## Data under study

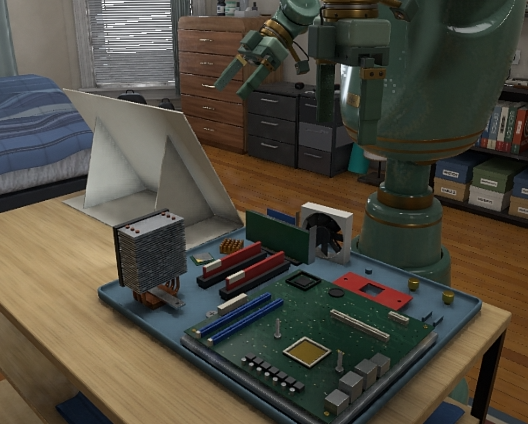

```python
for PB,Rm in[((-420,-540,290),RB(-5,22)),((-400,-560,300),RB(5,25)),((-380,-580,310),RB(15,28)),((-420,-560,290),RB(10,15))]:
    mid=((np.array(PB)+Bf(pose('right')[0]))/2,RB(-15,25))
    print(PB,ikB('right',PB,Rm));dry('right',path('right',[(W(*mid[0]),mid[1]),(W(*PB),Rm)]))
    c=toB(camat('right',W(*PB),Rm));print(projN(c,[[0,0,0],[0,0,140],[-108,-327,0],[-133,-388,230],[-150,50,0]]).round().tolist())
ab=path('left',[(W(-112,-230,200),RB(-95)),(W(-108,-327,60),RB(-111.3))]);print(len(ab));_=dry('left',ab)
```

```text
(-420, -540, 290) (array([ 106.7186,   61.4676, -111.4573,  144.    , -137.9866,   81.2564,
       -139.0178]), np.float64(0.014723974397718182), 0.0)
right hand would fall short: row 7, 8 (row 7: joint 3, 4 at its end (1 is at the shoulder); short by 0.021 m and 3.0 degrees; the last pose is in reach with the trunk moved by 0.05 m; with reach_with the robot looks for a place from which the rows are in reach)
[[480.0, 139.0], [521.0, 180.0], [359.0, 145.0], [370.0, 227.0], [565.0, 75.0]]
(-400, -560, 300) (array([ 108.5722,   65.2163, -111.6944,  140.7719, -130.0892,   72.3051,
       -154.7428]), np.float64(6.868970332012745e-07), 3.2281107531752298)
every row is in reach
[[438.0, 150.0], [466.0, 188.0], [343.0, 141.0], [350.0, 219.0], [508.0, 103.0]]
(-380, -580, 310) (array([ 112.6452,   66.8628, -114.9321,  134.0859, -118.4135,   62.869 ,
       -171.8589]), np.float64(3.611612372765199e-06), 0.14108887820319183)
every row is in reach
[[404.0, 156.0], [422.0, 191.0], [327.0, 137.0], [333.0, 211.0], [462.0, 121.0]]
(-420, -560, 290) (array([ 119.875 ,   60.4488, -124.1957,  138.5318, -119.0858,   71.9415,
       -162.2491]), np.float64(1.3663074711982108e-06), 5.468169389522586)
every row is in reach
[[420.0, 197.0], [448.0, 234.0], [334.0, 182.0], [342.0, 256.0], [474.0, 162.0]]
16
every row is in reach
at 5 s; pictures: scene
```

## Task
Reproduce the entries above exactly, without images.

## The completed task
```python
for PB,Rm in[((-420,-540,290),RB(-5,22)),((-400,-560,300),RB(5,25)),((-380,-580,310),RB(15,28)),((-420,-560,290),RB(10,15))]:
    mid=((np.array(PB)+Bf(pose('right')[0]))/2,RB(-15,25))
    print(PB,ikB('right',PB,Rm));dry('right',path('right',[(W(*mid[0]),mid[1]),(W(*PB),Rm)]))
    c=toB(camat('right',W(*PB),Rm));print(projN(c,[[0,0,0],[0,0,140],[-108,-327,0],[-133,-388,230],[-150,50,0]]).round().tolist())
ab=path('left',[(W(-112,-230,200),RB(-95)),(W(-108,-327,60),RB(-111.3))]);print(len(ab));_=dry('left',ab)
```

```text
(-420, -540, 290) (array([ 106.7186,   61.4676, -111.4573,  144.    , -137.9866,   81.2564,
       -139.0178]), np.float64(0.014723974397718182), 0.0)
right hand would fall short: row 7, 8 (row 7: joint 3, 4 at its end (1 is at the shoulder); short by 0.021 m and 3.0 degrees; the last pose is in reach with the trunk moved by 0.05 m; with reach_with the robot looks for a place from which the rows are in reach)
[[480.0, 139.0], [521.0, 180.0], [359.0, 145.0], [370.0, 227.0], [565.0, 75.0]]
(-400, -560, 300) (array([ 108.5722,   65.2163, -111.6944,  140.7719, -130.0892,   72.3051,
       -154.7428]), np.float64(6.868970332012745e-07), 3.2281107531752298)
every row is in reach
[[438.0, 150.0], [466.0, 188.0], [343.0, 141.0], [350.0, 219.0], [508.0, 103.0]]
(-380, -580, 310) (array([ 112.6452,   66.8628, -114.9321,  134.0859, -118.4135,   62.869 ,
       -171.8589]), np.float64(3.611612372765199e-06), 0.14108887820319183)
every row is in reach
[[404.0, 156.0], [422.0, 191.0], [327.0, 137.0], [333.0, 211.0], [462.0, 121.0]]
(-420, -560, 290) (array([ 119.875 ,   60.4488, -124.1957,  138.5318, -119.0858,   71.9415,
       -162.2491]), np.float64(1.3663074711982108e-06), 5.468169389522586)
every row is in reach
[[420.0, 197.0], [448.0, 234.0], [334.0, 182.0], [342.0, 256.0], [474.0, 162.0]]
16
every row is in reach
at 5 s; pictures: scene
```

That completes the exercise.